Monday December 02, 2024

Govt forecasts 2.6% growth for 2021

Published : 18 Jun 2021, 04:48

Updated : 18 Jun 2021, 04:50

  DF Report
Helsinki Vuosaari Port. DF Photo by Anurup Das.

Underpinned by global growth and recovery, growth in Finland’s economy will quicken to reach 2.6% for 2021, according to the updated forecast of the Ministry of Finance published on Thursday.

The trajectory of the economy has fluctuated considerably in the first part of the year, reflecting the path taken by the COVID-19 pandemic, but a favourable outlook has emerged and become more firmly established.

Finland's economy will make a distinct recovery in the latter part of 2021 and the early months of 2022. The export market will pick up strongly and the investment outlook will become brighter, which will lead to a growth in gross domestic product (GDP) of 2.8% in 2022.

GDP growth in 2023, however, will slow to 1.6%.

General government finances will be in deficit by over EUR 10 billion this year, despite the positive trend in the economy. Next year, the imbalance between expenditure and revenue will narrow considerably, as many of the pandemic-related support measures will come to an end and GDP growth will continue to be brisk. General government finances will nevertheless remain significantly in deficit, and the ratio of general government debt to GDP will continue to rise.

“The latest data indicate that the expected upturn in the economy is getting under way. Demand will recover, employment will grow and the chasm created by the pandemic will close rapidly. The economic upturn now at hand is an ideal time to support structural change in the economy and strengthen public finances,” said Mikko Spolander, Director General at the Ministry of Finance.

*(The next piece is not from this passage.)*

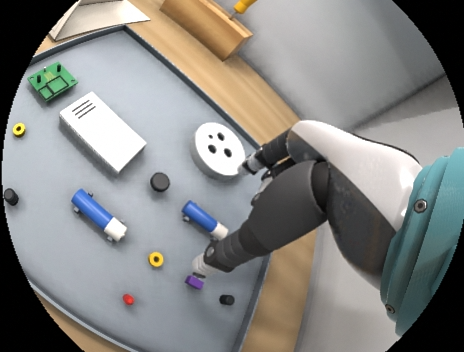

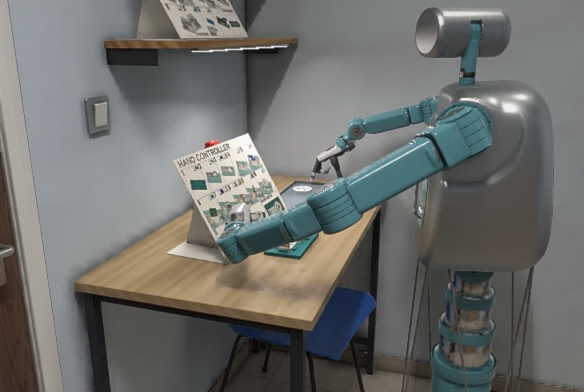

Industrial output will grow due to a powerful global recovery and rising demand for exports. In construction, 2021 is a busy year for house building, but overall the construction sector will not see growth until 2023. Service provision is expected to pick up strongly in the third quarter of 2021 and to continue growing throughout the forecast period.

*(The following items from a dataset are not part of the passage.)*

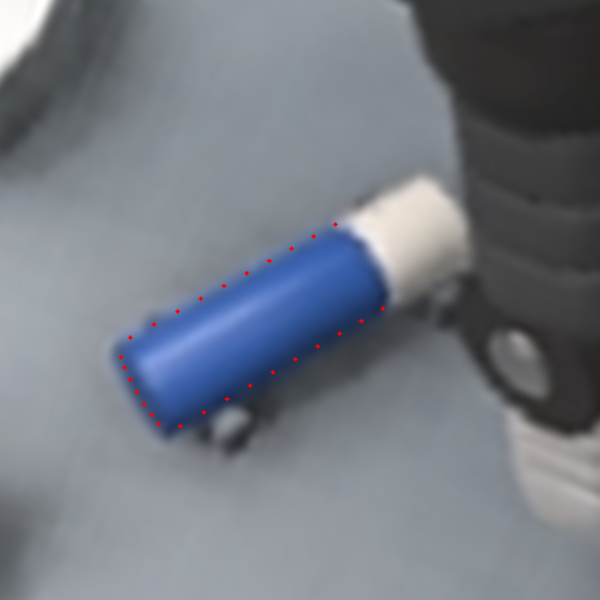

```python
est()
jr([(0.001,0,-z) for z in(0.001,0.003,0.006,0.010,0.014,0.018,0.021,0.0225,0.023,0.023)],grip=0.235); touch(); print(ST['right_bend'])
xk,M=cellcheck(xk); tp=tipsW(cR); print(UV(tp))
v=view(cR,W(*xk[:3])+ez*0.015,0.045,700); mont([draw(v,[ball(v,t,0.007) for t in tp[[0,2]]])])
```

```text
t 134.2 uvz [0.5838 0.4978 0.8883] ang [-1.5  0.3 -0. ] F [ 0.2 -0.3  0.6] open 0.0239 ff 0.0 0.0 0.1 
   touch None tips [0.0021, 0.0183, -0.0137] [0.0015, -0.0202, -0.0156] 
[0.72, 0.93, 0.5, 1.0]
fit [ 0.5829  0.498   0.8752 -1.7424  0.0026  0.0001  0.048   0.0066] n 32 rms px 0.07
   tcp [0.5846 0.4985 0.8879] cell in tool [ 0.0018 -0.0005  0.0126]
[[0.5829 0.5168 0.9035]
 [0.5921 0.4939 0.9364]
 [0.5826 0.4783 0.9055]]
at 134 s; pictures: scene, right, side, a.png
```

Private investment will show only slight growth for the first half of 2021, but this will pick up towards the end of the year. Investment in residential construction will not decline as sharply as earlier forecast, as the trend in newbuilds was favourable in the early part of the year. The positive outlook for industry will be favourably reflected in construction in 2022.

A strong global economy will spur on investment in machinery and equipment, which will see growth this year and also in 2022, when it will be underpinned by domestic projects. Among other areas of investment, the level of investment in research and development will increase throughout the forecast period, due to favourable support policies, among other things.

Foreign trade will grow sharply during the forecast period. Goods exports will climb rapidly in both 2021 and 2022 in the wake of the growth in world trade. Both the export and import of services will return to a growth track, though more slowly than for foreign trade in goods. There will be major differences between sectors, however. Annual growth of exports and imports will be highest in 2022, when a strong rise in foreign trade is expected in services, in particular.

Employment has grown continuously since June 2020, and the recovery in the economy will also strengthen employment growth in 2021 and 2022. Next year, employment will exceed the pre-pandemic level, and the growth in demand for labour will push up the employment rate to 73% in 2023. The employment measures decided by the Government will help support the supply of labour, and the unemployment rate will fall to 6.6% in 2023. Wages and salaries will rise this year more rapidly than in 2020, due to higher contractual pay rises. Earnings are expected to rise by about 2.5% in the next couple of years.

Consumer prices will rise quickly in 2021, driven by energy prices. Although the inflation spike caused by energy prices will be transitory, the strengthening level of demand will gradually encourage faster growth in prices.

The imbalance between general government expenditure and revenue this year will be smaller than was earlier estimated in the spring. General government finances will be boosted by strong employment growth in particular. Public expenditure will, on the other hand, remain high due to the pandemic-related healthcare expenditure and support measures. The forecast takes into account the Government’s proposed third supplementary budget for 2021, submitted to Parliament in May. Despite the favourable growth in the economy, the deficit in general government finances will be substantial, at 4.3% of GDP.

Next year, the general government deficit will shrink significantly as GDP growth continues to be brisk and many of the pandemic-related support measures come to an end. General government finances will nevertheless remain considerably in deficit throughout the first half of the decade, and the ratio of general government debt to GDP will continue to rise.

The budgetary position of central government in 2021 is estimated to show a deficit of 4.7% in relation to GDP. Central government will cover the majority of costs related to the COVID-19 pandemic. The EU's Recovery and Resilience Facility (RRF) will also raise expenditure, especially in the period 2021–2023. However, the expenditure increases associated with the RRF will not increase the central government deficit or the deficit in general government finances, because for the forecast period it has been assumed that the revenue from the RRF will meet the expenditure.

The pandemic-related support measures for local government finances resulted in a surplus for local government in 2020, and will also ease local government finances in the current year.